La bondad no tiene fortuna en la literatura. Algunos héroes son "incluso" buenos –como Federico en el Príncipe de Homburg o Levin en Anna Karenina– pero antes son otra cosa: Federico es un gran guerrero y soberano, Levin es un hombre justo. Su bondad se añade al carácter, constituye una modalidad del mismo. Buenos son ciertos hombres de Dios, pero ante todo siempre de Dios. Y con frecuencia son buenas las heroínas secundarias, especialmente si son adultas y madres, como si la bondad fuese una cualidad privada y menor. Pero la Brigitta de Stifter, modelo de heroína privada, no es especialmente buena. La bondad tiene pocos iconos. No es una de las virtudes teleologales –fe, esperanza y caridad–, aunque esta última es su pariente, y todavía menos de las cardinales –fortaleza, sabiduría, prudencia y templanza–, fecundísimas de personajes.  Evocada familiarmente ("sé bueno", " él no es bueno"), la bondad sigue siendo vaga y en todo caso escasamente representada.

El 31 de diciembre de 1867 Fyedor Dostoyevski –cuarenta y seis años, a las espaldas Humillados y ofendidos, La casa de los muertos, Memorias del subsuelo, Crimen y castigo, El jugador– escribe a su amigo A. N. Máikov que hace tiempo que le ronda por la cabeza la idea de "representar un hombre totalmente bueno", pero que "le da miedo construir una novela a partir de ahí, porque es demasiado difícil.
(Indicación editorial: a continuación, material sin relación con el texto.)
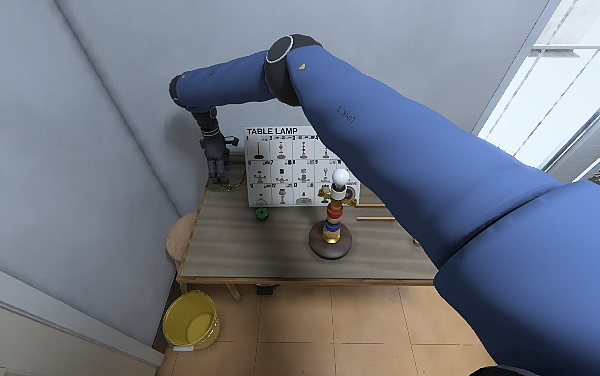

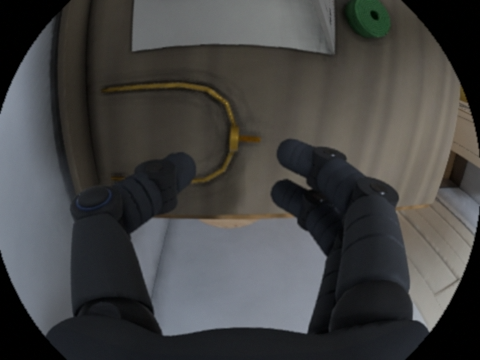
Nada más difícil, especialmente en nuestros tiempos".1 Y al día siguiente lo repite en una carta dirigida a su sobrina S. A. Ivanova: «Se trata de una tarea desmesurada»: en el mundo ha existido una sola persona «positivamente buena, Cristo, así que la aparición de este hombre desmesuradamente bueno, infinitamente bueno constituye un milagro infinito». Y añadía:

Todos los escritores, no únicamente rusos sino también europeos, que han afrontado la representación de un hombre bueno han fracasado [...]. De hombres buenos en la literatura cristiana el único completo es Don Quijote.

Pero es exclusivamente bueno porque es también ridículo. Pickwick de Dickens es una idea más débil, enorme, sin embargo, y también ridículo, y por esto te arroba totalmente.2

Y, sin embargo, no dejaba de darle vueltas a este inquietante personaje: «La novela se titula El idiota».3 Menos de un mes después entregaba a la imprenta la primera de las cuatro partes de la novela, de la que había previsto ocho, y durante la totalidad de 1868 dicta el texto a su mujer repasándolo rápidamente. En octubre vuelve a escribir a Máikov: «La idea de El idiota se me ha escapado... pero estoy amargamente convencido que jamás he tenido una idea poética más bella y rica que la que me ha venido a la cabeza ahora con el plan de la cuarta parte».4 Y en enero de 1869 escribe a su sobrina: «¡Finalmente El idiota está terminado! He compuesto los últimos capítulos trabajando día y noche en un estado de angustia [...]. No estoy contento con esta novela, no expresa siquiera la décima parte de lo que pretendía». Pero todavía dice amar mucho «mi idea abortada».5

Una idea que parece haberse impuesto con prepotencia. Dan testimonio de ello algunos cuadernos de notas: la tentación de un héroe absolutamente, positivamente bueno se presenta en el otoño de 1867, mientras trabaja en una novela en la que aparece un «idiota», un joven de origen incierto y cuyo comportamiento sorprende, pero que en el texto es un personaje menor. La historia no giraba en torno a la bondad, sino a la culpa; Dostoyevski se había inspirado en una noticia de la crónica negra, de aquellas que siempre le atrajeron como síntomas de una época enferma.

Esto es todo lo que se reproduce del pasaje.